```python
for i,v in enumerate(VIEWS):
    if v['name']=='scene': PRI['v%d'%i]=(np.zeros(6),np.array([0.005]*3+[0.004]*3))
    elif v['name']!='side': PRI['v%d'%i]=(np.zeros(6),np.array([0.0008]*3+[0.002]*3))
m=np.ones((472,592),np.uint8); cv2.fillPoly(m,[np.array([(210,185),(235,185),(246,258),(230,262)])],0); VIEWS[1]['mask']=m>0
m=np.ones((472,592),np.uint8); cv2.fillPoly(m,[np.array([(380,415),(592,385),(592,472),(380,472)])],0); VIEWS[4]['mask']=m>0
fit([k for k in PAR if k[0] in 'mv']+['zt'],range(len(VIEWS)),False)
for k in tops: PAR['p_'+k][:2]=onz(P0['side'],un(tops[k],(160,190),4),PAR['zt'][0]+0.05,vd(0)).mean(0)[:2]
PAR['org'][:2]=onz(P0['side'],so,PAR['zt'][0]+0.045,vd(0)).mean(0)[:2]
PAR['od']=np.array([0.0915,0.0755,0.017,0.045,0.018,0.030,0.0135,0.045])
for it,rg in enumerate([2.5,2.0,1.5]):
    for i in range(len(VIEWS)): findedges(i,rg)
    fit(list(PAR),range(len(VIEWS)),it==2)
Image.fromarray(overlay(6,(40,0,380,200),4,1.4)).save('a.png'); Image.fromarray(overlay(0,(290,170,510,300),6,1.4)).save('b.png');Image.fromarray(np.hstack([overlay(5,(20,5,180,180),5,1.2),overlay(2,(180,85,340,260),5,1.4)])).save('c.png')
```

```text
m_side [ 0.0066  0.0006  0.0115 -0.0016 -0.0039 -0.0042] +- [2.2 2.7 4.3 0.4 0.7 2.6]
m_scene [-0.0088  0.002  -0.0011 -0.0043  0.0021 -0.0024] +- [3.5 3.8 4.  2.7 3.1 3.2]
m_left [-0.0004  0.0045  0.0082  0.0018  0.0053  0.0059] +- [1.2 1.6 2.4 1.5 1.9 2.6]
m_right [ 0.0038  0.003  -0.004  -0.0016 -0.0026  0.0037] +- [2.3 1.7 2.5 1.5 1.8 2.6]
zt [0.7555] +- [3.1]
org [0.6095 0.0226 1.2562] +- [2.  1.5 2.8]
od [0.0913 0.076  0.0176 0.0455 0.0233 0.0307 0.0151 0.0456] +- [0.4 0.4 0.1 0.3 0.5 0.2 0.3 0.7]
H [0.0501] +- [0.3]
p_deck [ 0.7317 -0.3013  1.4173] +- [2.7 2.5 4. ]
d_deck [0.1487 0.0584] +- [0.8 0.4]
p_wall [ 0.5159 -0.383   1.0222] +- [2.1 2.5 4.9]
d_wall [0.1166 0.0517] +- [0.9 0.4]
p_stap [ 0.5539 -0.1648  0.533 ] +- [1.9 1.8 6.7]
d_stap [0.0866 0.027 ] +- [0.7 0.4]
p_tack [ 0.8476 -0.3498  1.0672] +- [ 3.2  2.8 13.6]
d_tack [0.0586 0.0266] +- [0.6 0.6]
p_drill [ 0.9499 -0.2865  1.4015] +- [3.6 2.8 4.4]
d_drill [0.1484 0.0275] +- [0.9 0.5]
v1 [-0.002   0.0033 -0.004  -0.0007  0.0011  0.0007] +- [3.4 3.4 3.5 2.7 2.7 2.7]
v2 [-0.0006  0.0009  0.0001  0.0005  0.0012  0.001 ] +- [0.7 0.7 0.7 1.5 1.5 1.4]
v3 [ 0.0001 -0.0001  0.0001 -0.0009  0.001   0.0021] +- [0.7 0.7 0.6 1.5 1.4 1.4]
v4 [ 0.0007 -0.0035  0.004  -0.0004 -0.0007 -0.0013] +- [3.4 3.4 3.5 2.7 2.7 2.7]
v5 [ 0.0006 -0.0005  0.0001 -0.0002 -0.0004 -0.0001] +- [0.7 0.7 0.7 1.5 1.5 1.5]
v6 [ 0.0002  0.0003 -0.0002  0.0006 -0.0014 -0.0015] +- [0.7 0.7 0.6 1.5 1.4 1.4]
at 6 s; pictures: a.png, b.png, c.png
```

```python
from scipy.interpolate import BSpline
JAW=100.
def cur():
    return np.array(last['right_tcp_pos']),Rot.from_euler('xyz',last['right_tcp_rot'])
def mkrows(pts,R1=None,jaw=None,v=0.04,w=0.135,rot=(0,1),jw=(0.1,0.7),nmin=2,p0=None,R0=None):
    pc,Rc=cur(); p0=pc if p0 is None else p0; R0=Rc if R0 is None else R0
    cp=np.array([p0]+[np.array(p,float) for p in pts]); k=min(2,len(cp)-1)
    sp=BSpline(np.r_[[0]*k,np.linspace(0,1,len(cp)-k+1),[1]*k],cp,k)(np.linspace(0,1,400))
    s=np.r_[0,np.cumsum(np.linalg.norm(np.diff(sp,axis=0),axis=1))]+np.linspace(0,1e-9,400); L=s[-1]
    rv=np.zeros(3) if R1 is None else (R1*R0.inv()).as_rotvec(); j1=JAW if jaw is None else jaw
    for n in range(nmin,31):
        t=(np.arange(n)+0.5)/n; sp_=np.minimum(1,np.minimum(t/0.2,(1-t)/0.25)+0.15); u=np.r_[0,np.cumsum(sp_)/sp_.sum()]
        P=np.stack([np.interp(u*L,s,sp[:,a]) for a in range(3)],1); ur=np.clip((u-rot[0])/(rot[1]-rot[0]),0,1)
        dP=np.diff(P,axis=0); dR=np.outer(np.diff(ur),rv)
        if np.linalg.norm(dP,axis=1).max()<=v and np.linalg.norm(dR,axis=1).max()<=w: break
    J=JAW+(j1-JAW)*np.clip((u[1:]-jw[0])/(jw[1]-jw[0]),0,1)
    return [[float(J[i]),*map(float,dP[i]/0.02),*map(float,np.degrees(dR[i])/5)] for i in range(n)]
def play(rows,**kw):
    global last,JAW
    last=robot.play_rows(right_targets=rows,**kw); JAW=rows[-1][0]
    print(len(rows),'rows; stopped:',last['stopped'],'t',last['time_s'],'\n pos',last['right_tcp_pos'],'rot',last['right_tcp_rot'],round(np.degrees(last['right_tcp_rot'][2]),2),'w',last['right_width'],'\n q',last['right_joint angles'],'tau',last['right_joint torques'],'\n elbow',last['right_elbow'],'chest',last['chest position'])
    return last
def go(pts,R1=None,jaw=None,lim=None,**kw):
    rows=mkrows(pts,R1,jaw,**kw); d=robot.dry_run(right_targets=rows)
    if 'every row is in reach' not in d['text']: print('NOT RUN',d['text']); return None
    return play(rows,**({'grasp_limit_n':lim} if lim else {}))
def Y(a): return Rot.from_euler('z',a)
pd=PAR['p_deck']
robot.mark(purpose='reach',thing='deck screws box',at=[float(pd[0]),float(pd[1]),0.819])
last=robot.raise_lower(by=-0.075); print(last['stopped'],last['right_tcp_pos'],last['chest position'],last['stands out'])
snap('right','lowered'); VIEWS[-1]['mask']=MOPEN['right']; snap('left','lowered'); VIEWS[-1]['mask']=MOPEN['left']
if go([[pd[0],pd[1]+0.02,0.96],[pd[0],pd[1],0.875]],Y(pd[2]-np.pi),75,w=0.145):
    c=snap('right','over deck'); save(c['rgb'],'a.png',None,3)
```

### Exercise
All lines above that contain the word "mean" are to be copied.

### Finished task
for k in tops: PAR['p_'+k][:2]=onz(P0['side'],un(tops[k],(160,190),4),PAR['zt'][0]+0.05,vd(0)).mean(0)[:2]
PAR['org'][:2]=onz(P0['side'],so,PAR['zt'][0]+0.045,vd(0)).mean(0)[:2]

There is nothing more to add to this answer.